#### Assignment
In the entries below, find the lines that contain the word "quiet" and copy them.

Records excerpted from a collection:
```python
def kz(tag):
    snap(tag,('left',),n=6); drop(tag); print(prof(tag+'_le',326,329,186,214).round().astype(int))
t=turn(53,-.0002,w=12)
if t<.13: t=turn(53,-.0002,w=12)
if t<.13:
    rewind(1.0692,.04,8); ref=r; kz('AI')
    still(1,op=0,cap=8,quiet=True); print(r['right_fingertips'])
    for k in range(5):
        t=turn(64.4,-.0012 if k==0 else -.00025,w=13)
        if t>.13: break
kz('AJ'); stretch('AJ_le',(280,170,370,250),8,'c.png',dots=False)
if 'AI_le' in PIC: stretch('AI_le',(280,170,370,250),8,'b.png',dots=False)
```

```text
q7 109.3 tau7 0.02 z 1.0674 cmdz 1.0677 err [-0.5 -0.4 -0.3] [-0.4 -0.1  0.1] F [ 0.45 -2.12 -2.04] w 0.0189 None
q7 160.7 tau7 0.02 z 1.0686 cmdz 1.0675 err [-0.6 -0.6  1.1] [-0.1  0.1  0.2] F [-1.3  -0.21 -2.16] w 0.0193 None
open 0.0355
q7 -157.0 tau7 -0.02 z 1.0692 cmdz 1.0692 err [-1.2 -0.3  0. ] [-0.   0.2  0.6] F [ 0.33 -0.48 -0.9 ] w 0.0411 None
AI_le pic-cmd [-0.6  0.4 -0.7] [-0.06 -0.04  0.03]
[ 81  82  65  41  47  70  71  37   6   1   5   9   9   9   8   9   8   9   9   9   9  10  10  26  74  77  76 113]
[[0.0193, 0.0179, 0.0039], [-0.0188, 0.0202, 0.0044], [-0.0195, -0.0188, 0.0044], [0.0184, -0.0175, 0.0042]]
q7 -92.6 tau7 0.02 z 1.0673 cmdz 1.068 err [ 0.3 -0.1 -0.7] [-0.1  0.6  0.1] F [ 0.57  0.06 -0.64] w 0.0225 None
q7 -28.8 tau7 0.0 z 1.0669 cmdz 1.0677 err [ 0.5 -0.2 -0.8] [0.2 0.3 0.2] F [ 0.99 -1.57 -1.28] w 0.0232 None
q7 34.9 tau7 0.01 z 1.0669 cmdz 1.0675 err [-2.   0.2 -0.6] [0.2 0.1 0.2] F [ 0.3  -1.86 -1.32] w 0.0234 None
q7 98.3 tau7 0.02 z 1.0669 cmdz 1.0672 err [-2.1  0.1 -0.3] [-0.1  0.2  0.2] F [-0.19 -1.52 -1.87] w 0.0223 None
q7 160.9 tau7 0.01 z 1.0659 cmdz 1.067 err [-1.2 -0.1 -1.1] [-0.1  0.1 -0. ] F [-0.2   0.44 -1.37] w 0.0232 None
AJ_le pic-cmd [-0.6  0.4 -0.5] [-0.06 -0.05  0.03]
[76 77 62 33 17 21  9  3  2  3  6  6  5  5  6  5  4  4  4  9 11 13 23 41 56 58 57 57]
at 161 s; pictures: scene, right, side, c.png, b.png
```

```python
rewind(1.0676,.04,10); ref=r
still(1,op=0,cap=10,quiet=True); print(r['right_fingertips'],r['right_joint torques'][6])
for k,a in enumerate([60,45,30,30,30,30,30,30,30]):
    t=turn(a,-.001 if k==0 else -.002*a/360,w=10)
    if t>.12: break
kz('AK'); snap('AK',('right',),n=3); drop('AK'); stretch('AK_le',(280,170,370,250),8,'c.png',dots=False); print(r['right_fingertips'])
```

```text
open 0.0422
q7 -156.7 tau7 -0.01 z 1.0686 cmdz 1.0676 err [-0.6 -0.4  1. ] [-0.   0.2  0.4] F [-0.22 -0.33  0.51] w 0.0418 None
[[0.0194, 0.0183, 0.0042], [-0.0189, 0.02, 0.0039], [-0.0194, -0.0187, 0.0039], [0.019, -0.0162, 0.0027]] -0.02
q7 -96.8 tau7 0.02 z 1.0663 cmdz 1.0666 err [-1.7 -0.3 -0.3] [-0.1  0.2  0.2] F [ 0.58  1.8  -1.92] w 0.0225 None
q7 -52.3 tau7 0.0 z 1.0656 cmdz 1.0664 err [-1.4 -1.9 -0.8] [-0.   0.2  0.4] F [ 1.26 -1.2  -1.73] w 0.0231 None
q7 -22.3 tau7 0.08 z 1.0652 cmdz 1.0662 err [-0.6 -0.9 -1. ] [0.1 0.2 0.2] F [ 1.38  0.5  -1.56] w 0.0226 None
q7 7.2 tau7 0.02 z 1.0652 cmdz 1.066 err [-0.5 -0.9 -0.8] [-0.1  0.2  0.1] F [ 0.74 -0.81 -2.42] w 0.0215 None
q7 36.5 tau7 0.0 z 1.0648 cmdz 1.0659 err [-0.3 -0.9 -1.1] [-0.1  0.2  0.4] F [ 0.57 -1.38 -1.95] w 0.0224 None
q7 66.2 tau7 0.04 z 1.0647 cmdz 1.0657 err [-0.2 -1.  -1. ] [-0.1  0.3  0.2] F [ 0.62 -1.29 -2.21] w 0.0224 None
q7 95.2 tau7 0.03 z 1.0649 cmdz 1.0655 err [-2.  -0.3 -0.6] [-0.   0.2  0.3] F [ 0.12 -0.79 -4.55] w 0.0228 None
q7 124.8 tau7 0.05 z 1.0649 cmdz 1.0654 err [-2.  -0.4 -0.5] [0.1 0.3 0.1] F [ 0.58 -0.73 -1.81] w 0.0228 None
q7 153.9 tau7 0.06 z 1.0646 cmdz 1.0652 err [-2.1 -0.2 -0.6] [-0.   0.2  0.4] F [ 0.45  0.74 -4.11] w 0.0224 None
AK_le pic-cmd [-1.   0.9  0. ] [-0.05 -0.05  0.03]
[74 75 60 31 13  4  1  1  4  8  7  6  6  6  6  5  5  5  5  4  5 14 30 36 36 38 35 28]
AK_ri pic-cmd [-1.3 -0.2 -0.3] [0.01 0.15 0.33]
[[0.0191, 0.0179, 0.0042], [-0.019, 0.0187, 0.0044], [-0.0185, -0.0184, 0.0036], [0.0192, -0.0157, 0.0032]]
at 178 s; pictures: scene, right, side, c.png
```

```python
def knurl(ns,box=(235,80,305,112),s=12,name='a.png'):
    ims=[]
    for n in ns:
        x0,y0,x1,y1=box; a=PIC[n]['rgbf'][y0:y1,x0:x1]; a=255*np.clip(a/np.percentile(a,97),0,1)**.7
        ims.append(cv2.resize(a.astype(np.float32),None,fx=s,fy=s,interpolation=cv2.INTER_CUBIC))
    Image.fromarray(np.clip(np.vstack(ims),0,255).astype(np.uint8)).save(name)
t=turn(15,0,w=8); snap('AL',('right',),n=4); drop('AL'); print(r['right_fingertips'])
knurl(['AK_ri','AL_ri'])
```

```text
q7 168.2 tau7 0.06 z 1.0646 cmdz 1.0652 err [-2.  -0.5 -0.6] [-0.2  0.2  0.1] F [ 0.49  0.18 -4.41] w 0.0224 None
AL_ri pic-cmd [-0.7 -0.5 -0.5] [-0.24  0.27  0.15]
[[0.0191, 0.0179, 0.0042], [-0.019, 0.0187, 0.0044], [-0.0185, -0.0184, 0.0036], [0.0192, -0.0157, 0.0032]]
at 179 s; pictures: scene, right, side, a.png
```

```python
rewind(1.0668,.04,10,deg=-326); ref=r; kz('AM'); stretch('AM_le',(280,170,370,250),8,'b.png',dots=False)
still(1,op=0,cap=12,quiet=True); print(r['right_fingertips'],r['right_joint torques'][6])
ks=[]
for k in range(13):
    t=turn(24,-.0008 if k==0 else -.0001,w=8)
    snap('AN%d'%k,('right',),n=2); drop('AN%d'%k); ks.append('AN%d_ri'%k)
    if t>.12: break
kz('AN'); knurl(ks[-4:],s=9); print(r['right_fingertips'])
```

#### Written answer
    still(1,op=0,cap=8,quiet=True); print(r['right_fingertips'])
still(1,op=0,cap=10,quiet=True); print(r['right_fingertips'],r['right_joint torques'][6])
still(1,op=0,cap=12,quiet=True); print(r['right_fingertips'],r['right_joint torques'][6])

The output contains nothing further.